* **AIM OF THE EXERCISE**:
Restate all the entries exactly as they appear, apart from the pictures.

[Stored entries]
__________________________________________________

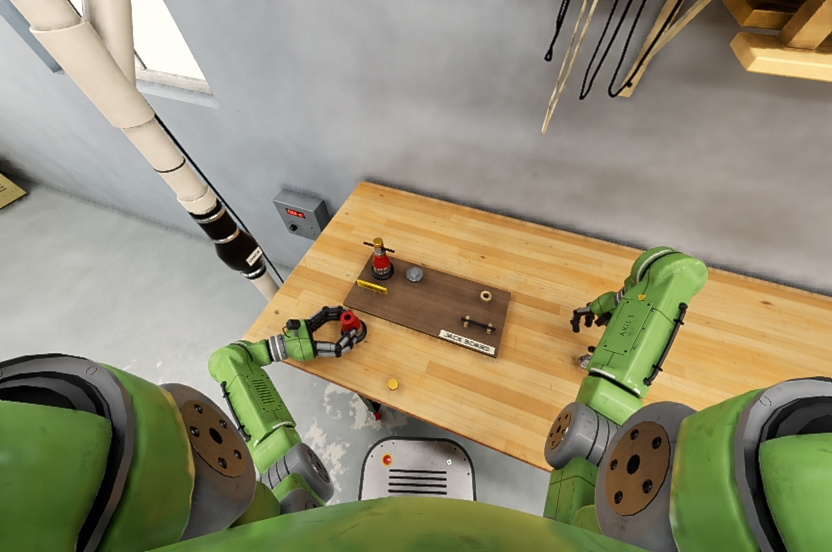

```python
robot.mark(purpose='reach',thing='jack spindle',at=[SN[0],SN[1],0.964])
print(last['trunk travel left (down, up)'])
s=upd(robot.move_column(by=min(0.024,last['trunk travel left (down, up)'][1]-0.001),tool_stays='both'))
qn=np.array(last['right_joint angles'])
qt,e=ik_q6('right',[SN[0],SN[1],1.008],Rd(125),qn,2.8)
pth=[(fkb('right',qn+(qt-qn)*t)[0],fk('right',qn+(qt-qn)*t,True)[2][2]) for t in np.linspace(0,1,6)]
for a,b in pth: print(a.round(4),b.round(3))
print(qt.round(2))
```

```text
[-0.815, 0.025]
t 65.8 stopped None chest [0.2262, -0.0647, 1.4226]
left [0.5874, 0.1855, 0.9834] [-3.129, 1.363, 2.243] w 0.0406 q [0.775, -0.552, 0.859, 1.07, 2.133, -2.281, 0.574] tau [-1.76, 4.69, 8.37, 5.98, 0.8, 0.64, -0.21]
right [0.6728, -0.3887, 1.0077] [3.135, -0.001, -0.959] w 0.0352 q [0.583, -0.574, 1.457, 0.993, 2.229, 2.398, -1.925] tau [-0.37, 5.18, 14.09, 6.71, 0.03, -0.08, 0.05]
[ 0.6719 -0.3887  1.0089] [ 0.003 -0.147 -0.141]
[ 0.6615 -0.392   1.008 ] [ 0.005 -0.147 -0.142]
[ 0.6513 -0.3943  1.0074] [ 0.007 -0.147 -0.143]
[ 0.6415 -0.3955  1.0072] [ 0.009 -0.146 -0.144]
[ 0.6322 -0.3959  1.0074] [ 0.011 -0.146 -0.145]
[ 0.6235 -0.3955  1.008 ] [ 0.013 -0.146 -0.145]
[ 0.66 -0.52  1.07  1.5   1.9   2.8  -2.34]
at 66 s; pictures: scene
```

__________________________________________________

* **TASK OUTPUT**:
```python
robot.mark(purpose='reach',thing='jack spindle',at=[SN[0],SN[1],0.964])
print(last['trunk travel left (down, up)'])
s=upd(robot.move_column(by=min(0.024,last['trunk travel left (down, up)'][1]-0.001),tool_stays='both'))
qn=np.array(last['right_joint angles'])
qt,e=ik_q6('right',[SN[0],SN[1],1.008],Rd(125),qn,2.8)
pth=[(fkb('right',qn+(qt-qn)*t)[0],fk('right',qn+(qt-qn)*t,True)[2][2]) for t in np.linspace(0,1,6)]
for a,b in pth: print(a.round(4),b.round(3))
print(qt.round(2))
```

```text
[-0.815, 0.025]
t 65.8 stopped None chest [0.2262, -0.0647, 1.4226]
left [0.5874, 0.1855, 0.9834] [-3.129, 1.363, 2.243] w 0.0406 q [0.775, -0.552, 0.859, 1.07, 2.133, -2.281, 0.574] tau [-1.76, 4.69, 8.37, 5.98, 0.8, 0.64, -0.21]
right [0.6728, -0.3887, 1.0077] [3.135, -0.001, -0.959] w 0.0352 q [0.583, -0.574, 1.457, 0.993, 2.229, 2.398, -1.925] tau [-0.37, 5.18, 14.09, 6.71, 0.03, -0.08, 0.05]
[ 0.6719 -0.3887  1.0089] [ 0.003 -0.147 -0.141]
[ 0.6615 -0.392   1.008 ] [ 0.005 -0.147 -0.142]
[ 0.6513 -0.3943  1.0074] [ 0.007 -0.147 -0.143]
[ 0.6415 -0.3955  1.0072] [ 0.009 -0.146 -0.144]
[ 0.6322 -0.3959  1.0074] [ 0.011 -0.146 -0.145]
[ 0.6235 -0.3955  1.008 ] [ 0.013 -0.146 -0.145]
[ 0.66 -0.52  1.07  1.5   1.9   2.8  -2.34]
at 66 s; pictures: scene
```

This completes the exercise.